Dalam kenyataannya, Partai Komunis Tiongkok bukanlah “Komunis”, bukan pula sebuah “partai”. PKT adalah elit yang memerintah dan menjarah massa-rakyat Tiongkok. Sumber-sumber para pemimpin adalah bos-bos kaya baru Tiongkok. Hu Haifeng, putera Presiden Hu Jintao, dan Wen Yunsong, putera perdana menteri Tiongkok Wen Jiabao, adalah di antara para pengelola keuangan terbesar dan taipan-taipan bisnis negeri itu. Sejak reshuffle-reshuffle Politbiro pada 2007, raja-raja kecil ini memiliki 7 dari 25 kursi.

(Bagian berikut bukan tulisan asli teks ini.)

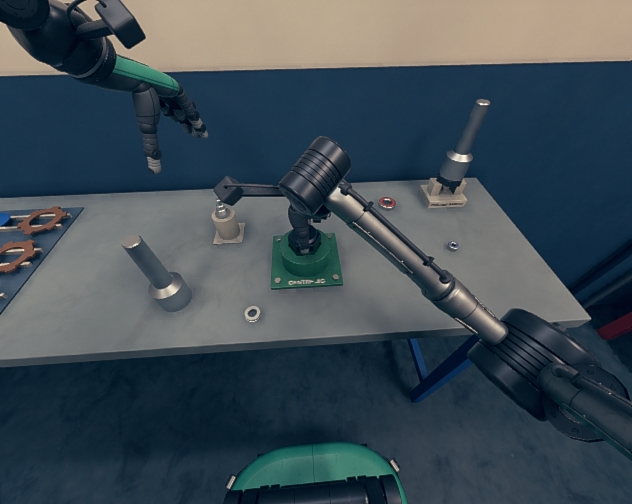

Cepat berkembangnya krisis sosial karena kesenjangan ini, dan Revolusi-revolusi Arab, telah menghantui kepemimpinan. Secara masif mereka telah meningkatkan anggaran keamanan nasional. Anggaran keamanan tahun ini, untuk pertama kalinya, melebihi anggaran pertahanan nasional. Wen Jiabao mengumandangkan peringatan tentang perekonomian pada tahun 2007: “tidak stabil, tidak seimbang, tidak terkoordinasi, dan tidak berkelanjutan.” The Economist menunjukkan dalam Laporan Khusus (Special Report) tentang Tiongkok, “Negeri itu terlalu terbelah di antara si kaya dan si miskin untuk mengalami suatu shengshi (zaman kemakmuran)... Kepemimpinan baru-baru ini telah mulai berbicara tentang suatu target baru: meningkatkan ‘kebahagiaan’ umum ketimbang sekadar GDP. Dalam suatu tampilan semu yang sarat dengan risiko ekonomik dan politik di Tiongkok, itu akan menjadi sasaran yang paling sulit untuk dicapai.”

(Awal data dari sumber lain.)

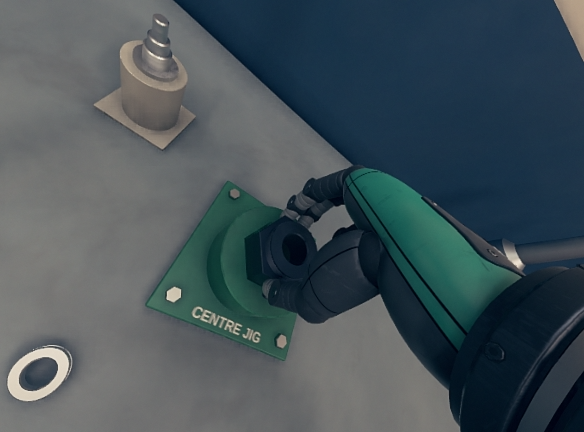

Secara paradoksikal, ekspansi dan pertumbuhan perekonomian ini, yang cepat dan tak merata, telah membuat Tiongkok menjadi negeri dengan proletariat terbesar di dunia. Napoleon pernah berkata, “Ketika Tiongkok bangkit, dunia akan bergetar.” Cekikan birokratik mengendor dengan kontradiksi-kontradiksi sosio-ekonomik yang kian menjadi. Ada gelombang pemogokan demi gelombang pemogokan yang tidak dilaporkan oleh media kapitalis. Tapi sekali proletariat Tiongkok yang perkasa sebagai klas memasuki arena sejarah badai revolusioner itu tidak akan dapat dihentikan.